Keep in mind that you'll need to properly arrange your cars in the train so that the heavier cars are up front, lest ye suffer string lining. NMRA recommended practice for O scale is 5 ounces, plus 1 ounce per each inch of car length (not including couplers), so a 40-foot car should come in at 15 ounces.

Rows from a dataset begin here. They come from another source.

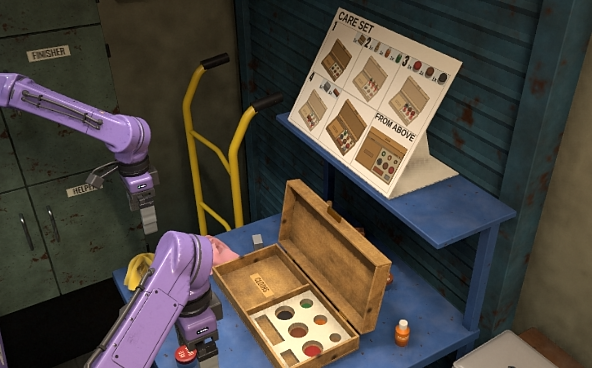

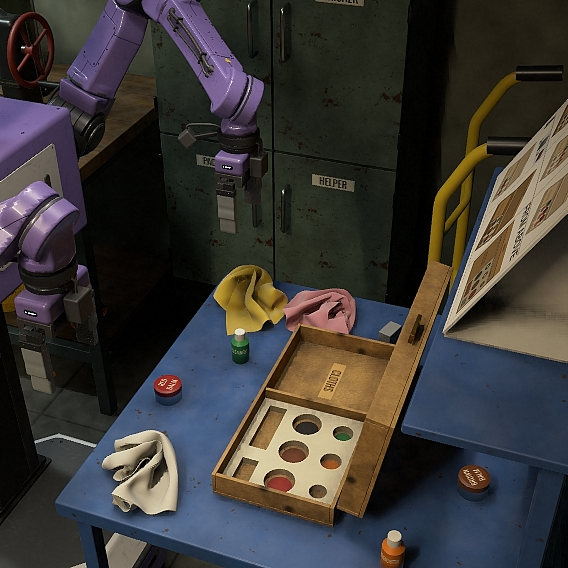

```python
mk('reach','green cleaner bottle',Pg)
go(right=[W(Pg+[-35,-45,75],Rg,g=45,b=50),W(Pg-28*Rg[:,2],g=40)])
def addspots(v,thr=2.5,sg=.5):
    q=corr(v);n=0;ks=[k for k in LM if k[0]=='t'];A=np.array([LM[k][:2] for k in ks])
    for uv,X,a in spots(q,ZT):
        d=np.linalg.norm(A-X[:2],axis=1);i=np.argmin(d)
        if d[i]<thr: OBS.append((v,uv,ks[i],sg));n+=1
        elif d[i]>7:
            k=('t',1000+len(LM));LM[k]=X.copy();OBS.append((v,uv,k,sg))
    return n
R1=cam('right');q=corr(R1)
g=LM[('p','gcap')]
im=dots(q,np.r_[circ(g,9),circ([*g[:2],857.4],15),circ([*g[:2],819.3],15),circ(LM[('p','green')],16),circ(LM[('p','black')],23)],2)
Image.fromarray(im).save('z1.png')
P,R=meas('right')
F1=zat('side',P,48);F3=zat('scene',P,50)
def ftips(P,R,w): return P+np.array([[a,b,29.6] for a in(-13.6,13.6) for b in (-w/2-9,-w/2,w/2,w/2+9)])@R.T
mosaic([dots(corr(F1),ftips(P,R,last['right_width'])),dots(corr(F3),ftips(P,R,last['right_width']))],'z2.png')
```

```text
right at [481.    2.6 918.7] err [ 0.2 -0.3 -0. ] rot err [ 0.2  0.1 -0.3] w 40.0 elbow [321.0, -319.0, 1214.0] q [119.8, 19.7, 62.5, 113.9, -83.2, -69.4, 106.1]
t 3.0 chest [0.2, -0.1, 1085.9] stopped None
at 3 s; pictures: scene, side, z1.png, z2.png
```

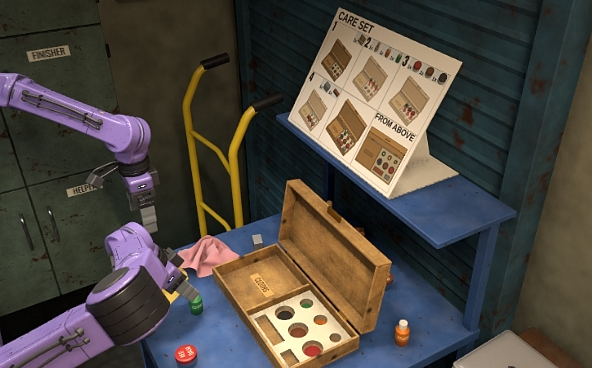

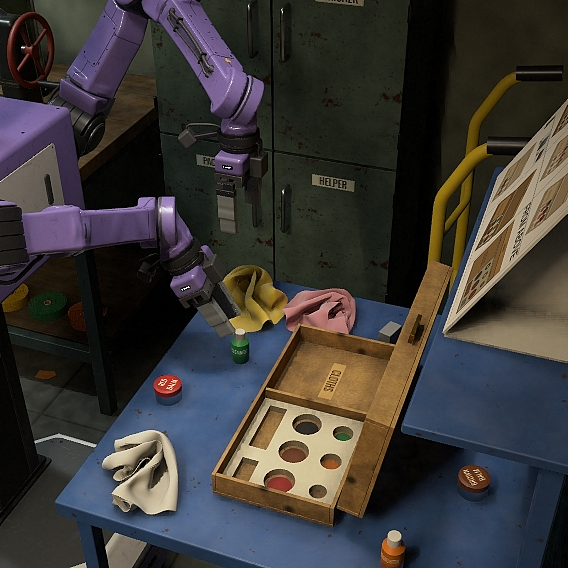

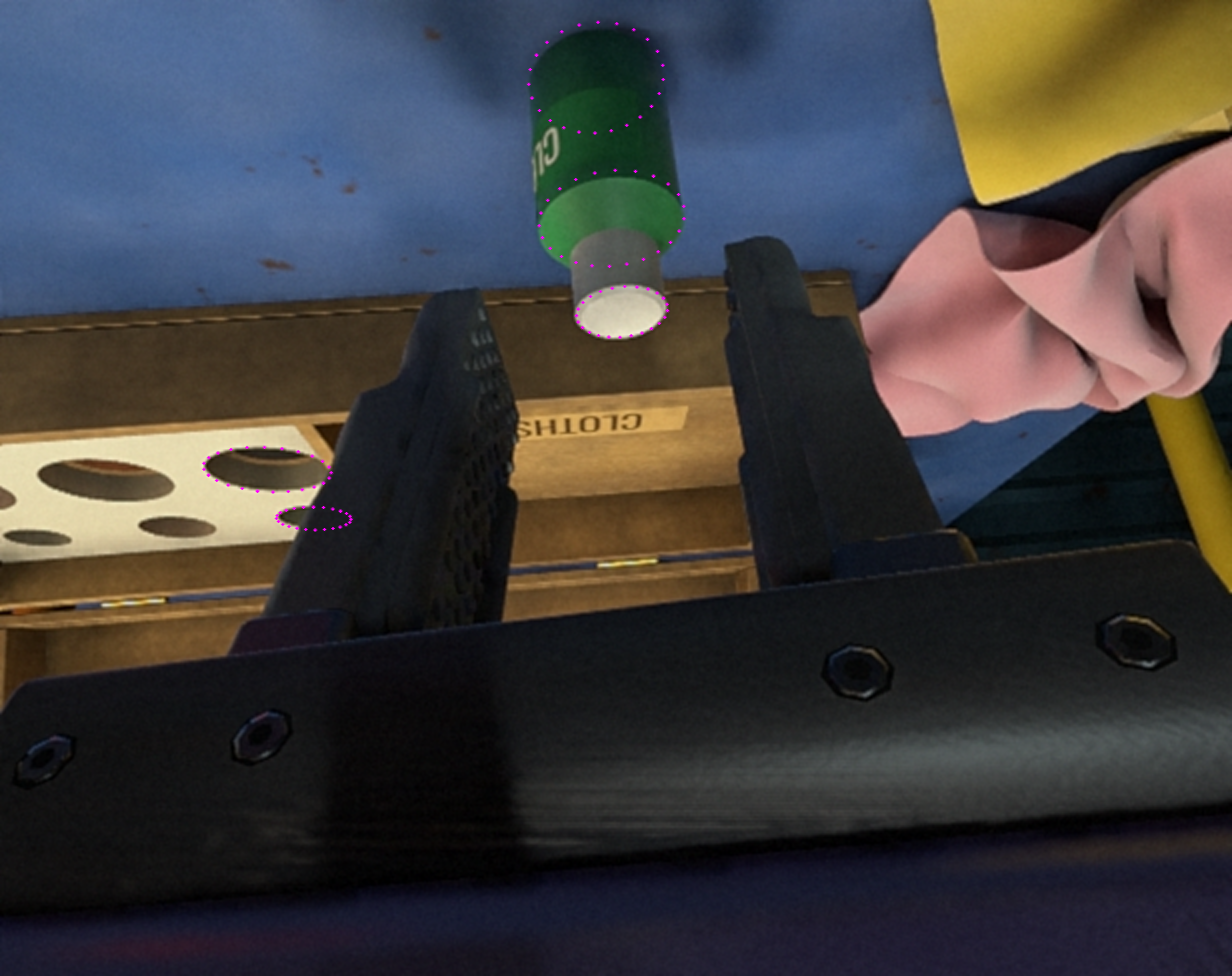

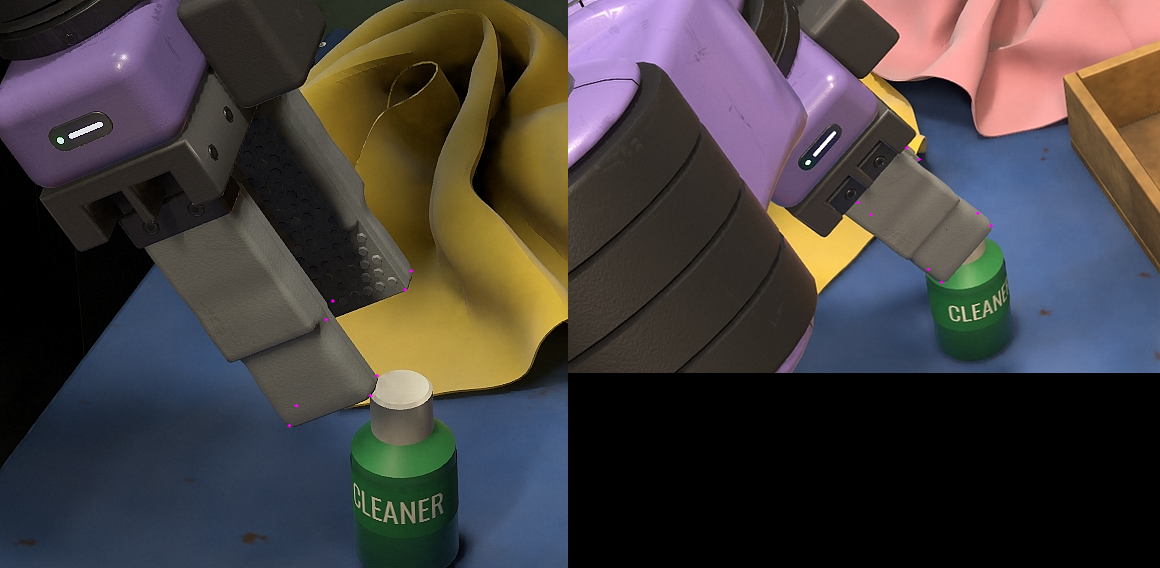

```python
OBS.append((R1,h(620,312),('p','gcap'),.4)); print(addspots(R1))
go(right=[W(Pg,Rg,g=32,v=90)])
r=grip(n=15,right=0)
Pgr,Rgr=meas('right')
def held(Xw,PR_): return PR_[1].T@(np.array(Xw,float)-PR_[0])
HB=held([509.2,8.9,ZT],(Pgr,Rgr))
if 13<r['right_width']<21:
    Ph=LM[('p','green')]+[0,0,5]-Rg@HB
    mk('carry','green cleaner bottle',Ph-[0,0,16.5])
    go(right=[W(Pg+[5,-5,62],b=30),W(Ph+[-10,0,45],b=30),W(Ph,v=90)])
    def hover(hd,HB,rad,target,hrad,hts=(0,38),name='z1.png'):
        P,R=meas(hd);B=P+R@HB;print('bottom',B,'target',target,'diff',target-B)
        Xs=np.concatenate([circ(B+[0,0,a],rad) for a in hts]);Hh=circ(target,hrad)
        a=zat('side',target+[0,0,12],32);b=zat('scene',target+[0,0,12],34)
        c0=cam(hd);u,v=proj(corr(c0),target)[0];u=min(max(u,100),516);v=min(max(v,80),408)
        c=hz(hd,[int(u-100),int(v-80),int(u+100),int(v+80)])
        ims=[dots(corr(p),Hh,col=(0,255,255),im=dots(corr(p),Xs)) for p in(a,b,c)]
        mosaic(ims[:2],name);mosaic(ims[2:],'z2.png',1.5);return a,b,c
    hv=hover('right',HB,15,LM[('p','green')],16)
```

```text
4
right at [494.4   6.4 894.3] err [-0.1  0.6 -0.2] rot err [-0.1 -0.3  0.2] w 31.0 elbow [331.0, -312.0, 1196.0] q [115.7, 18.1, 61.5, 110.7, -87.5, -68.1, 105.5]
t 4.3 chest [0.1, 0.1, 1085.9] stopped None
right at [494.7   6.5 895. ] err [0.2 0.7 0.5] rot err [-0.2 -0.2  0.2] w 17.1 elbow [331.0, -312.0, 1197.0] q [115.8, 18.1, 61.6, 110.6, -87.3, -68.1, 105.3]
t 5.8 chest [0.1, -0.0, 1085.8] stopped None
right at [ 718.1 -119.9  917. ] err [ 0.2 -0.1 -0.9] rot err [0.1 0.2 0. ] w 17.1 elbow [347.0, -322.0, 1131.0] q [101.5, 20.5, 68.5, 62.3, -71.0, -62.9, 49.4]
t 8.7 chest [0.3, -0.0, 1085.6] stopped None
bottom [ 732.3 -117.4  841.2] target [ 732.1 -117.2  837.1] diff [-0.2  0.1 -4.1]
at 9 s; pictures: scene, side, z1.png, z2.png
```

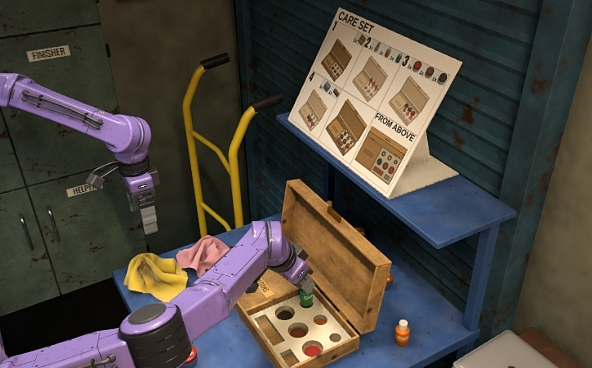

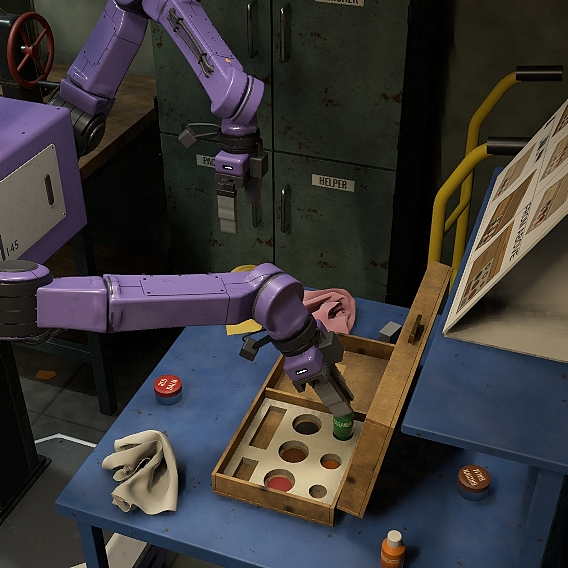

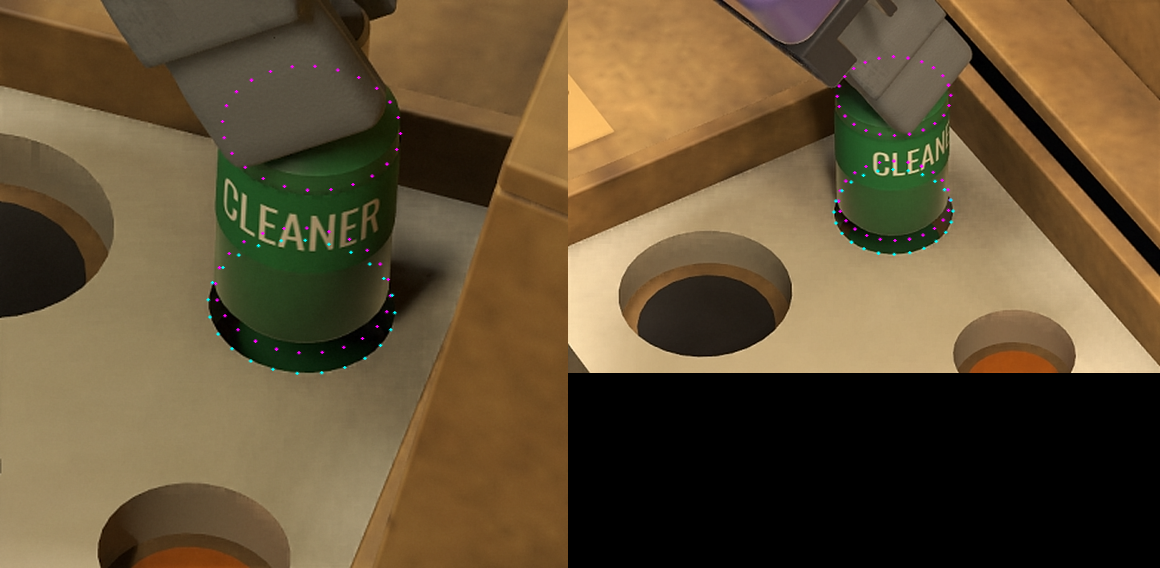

Atlas follows this with their Master Line rolling stock, which is why some of their cars are so heavy.

I weigh all my rolling stock when I first buy them and use all different methods to bring them up to NMRA standard from stuff I have..  For example I put pieces of 2x4 wood scraps inside of boxcars, track ballast inside of tank cars.

 

I have the Micro-Mark kit.  The Micro-Mark weights are too small (1/4 oz.) and are made for HO.  It takes too many of them to bring a car up to snuff.  The scale works great but is actually a kitchen scale.

.....

Dennis

Last time I needed weights I went to a well known auction site.  I found 1oz weights previousy.  I can't find a good deal on those right now, however, here are some alternatives.

100 oz. 1/2 oz adhesive stick on wheel balancing weights

1 Box of Wheel Weights 1/4 oz (.25 ounces) stick on adhesive tape 156 oz 624 pcs

 

As Rich says, having all the cars at the proper weight makes a huge difference with how well they behave.

Originally Posted by rtr12:

Lots of good weight ideas here. While we are on the subject, what do you all do when the car is too heavy to start with instead of too light? I think I have a couple that are over weight.

That gets complicated. What comes to mind is some of those die-cast box cars and the K-Line die-cast heavy-duty (8-axle) flat cars. Sometimes the car has an internal weight. If so and you can disassemble the car, you can remove that and replace it with appropriate weight.

 

If you can't remove the weight, the best bet is to just put it at the front of the train and leave it at that since the material usually isn't dense enough for shaving unseen parts to be effective. 

Originally Posted by OGR Webmaster:
USE THE NMRA STANDARD!

Actually, it's a Recommended Practice and not a Standard --> RP-20.1 Car Weight.

 

Get a copy off new, revised NMRA in pdf form!

 

BTW, there are Standards for Scales with deep flanges --> S-1.3

 

There are a host of options for adding and securing weights.  Securing the well tends to be useful to avoid picking up that car or engine some years in the future and watching the weights punch a hole through the end of the car, engine, etc.   

Found some lead ingots in the garage that were window counter balance weights. About 15 in long x 0.25" x 1" in cross section. They easily cut into small pieces with bolt cutters. Then I wrap each piece in that tacky mesh that you line your tool chest drawers with and drop 'em into box cars and so on. They stay put, are easy to remove and really improve the coupling and rolling behavior of cars with high performance wheels.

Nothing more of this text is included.